Le symbole OK est un exemple parfait pour trouver le bon équilibre entre le reportage tout en essayant de ne pas amplifier un troll 4chan évident. Lancé sur 4chan sous le nom d' »Opération O-KKK », l’objectif du symbole OK était simple : le diffuser suffisamment comme un geste antisémite, à la fois en ligne et hors ligne, et espérer que les médias reprennent la campagne. Un document a été posté sur 4chan, comme le rapporte le Boston Globe, donnant des instructions aux membres pour troller efficacement le grand public jusqu’à ce que cela devienne une chose que les gens ne pouvaient pas ignorer.

« ous devons inonder Twitter et d’autres sites de médias sociaux . . en prétendant que le signe de la main OK est un symbole de la suprématie blanche », peut-on lire dans le document. « Les gauchistes ont creusé si profondément dans leur folie. Nous devons forcer à creuser davantage, jusqu’à ce que le reste de la société ne s’approche pas de ça . »

Le problème, selon Segal, est qu’il est impossible de prouver l’intention. Le signaler comme un symbole antisémite flagrant fait le jeu des trolls de 4chan, mais ignorer que certains nationalistes blancs auto-identifiés utilisent ce geste est tout aussi dommageable. La réponse n’est pas encore claire, mais elle permet d’expliquer pourquoi les mèmes de niche et les tentatives de radicalisation font la une du New York Times, du Washington Post ou du Boston Globe.

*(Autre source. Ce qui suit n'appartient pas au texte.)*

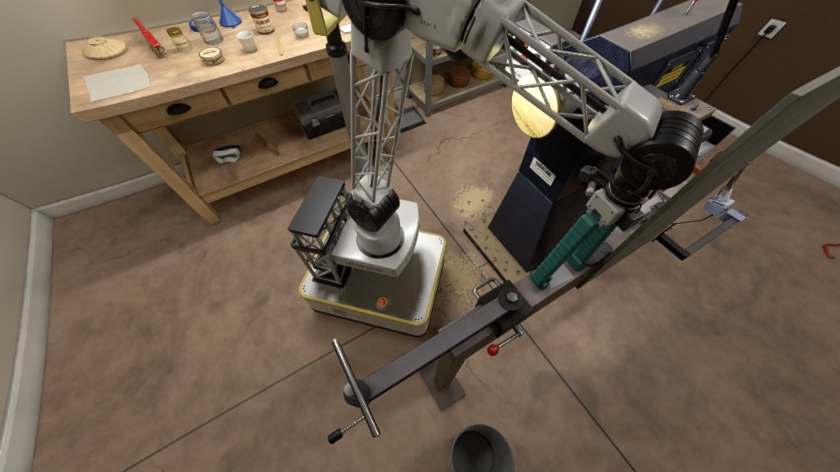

« Lorsque le volume d’utilisation comprend beaucoup de contenu haineux, lorsqu’il est utilisé comme un outil de harcèlement, lorsque le mème lui-même est adopté par des extrémistes, à ce moment-là, nous considérons les données et la fonction de celui-ci et décidons de l’inclure ou non dans notre liste de symboles de haine », a déclaré Segal. « Il est très important, que nous parlions de Pepe la grenouille, du symbole OK ou de ce nouveau mème aujourd’hui, de se rappeler que le contexte est essentiel. »

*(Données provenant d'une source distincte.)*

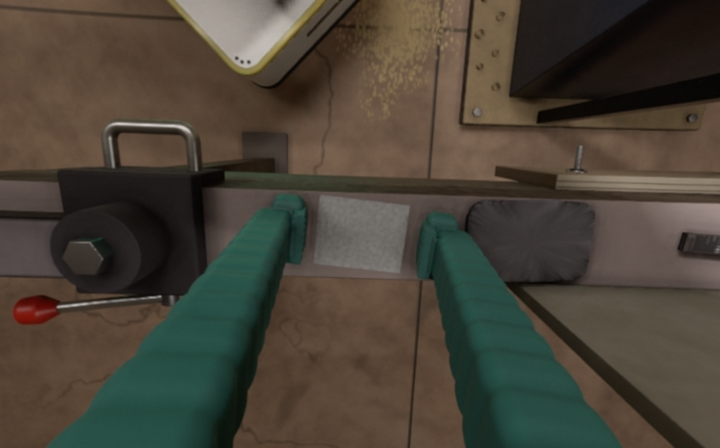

Certains ont utilisé le mème NPC pour diffuser de fausses informations. D’autres l’ont adopté comme un moyen de se moquer des gens. Il y a une bonne raison pour laquelle Kotaku et le New York Times ont décidé d’en parler. C’est un peu déroutant, mais connaître sa signification permet d’expliquer les grandes lignes de la culture politique américaine. Mais même dans ce contexte, le mème NPC n’est pas au même niveau que Pepe the Frog. Pour analyser le rythme auquel les trolls cyclent les mèmes, il faut le contexte que souligne Segal : ce qu’ils signifient, oui, mais aussi quand leur utilisation ne peut être évitée.

« J’ai vu des cas où il est utilisé comme un mème haineux, mais cela n’en fait pas automatiquement un symbole de haine », a déclaré Segal. « Même s’il y a un énorme volume et que certains des critères sont remplis, cela ne signifie pas que chaque utilisation est un symbole de haine. »

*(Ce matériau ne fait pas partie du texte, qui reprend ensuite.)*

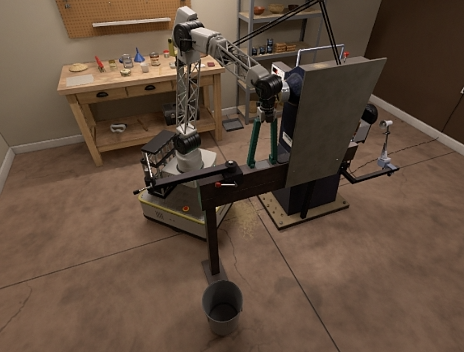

Le mème NPC est devenu une histoire non pas parce qu’il valait la peine d’expliquer pourquoi une bande de trolls de 4chan comparait les libéraux à des êtres sous-humanoïdes, mais parce qu’une importante plateforme de médias sociaux a pris des mesures pour arrêter un mème qui répandait de fausses informations. Il est essentiel que les journalistes et les lecteurs comprennent cette différence : lorsque les mèmes sont expliqués, ils sont également amplifiés. En nous engageant dans la toxicité, nous risquons d’augmenter cette toxicité.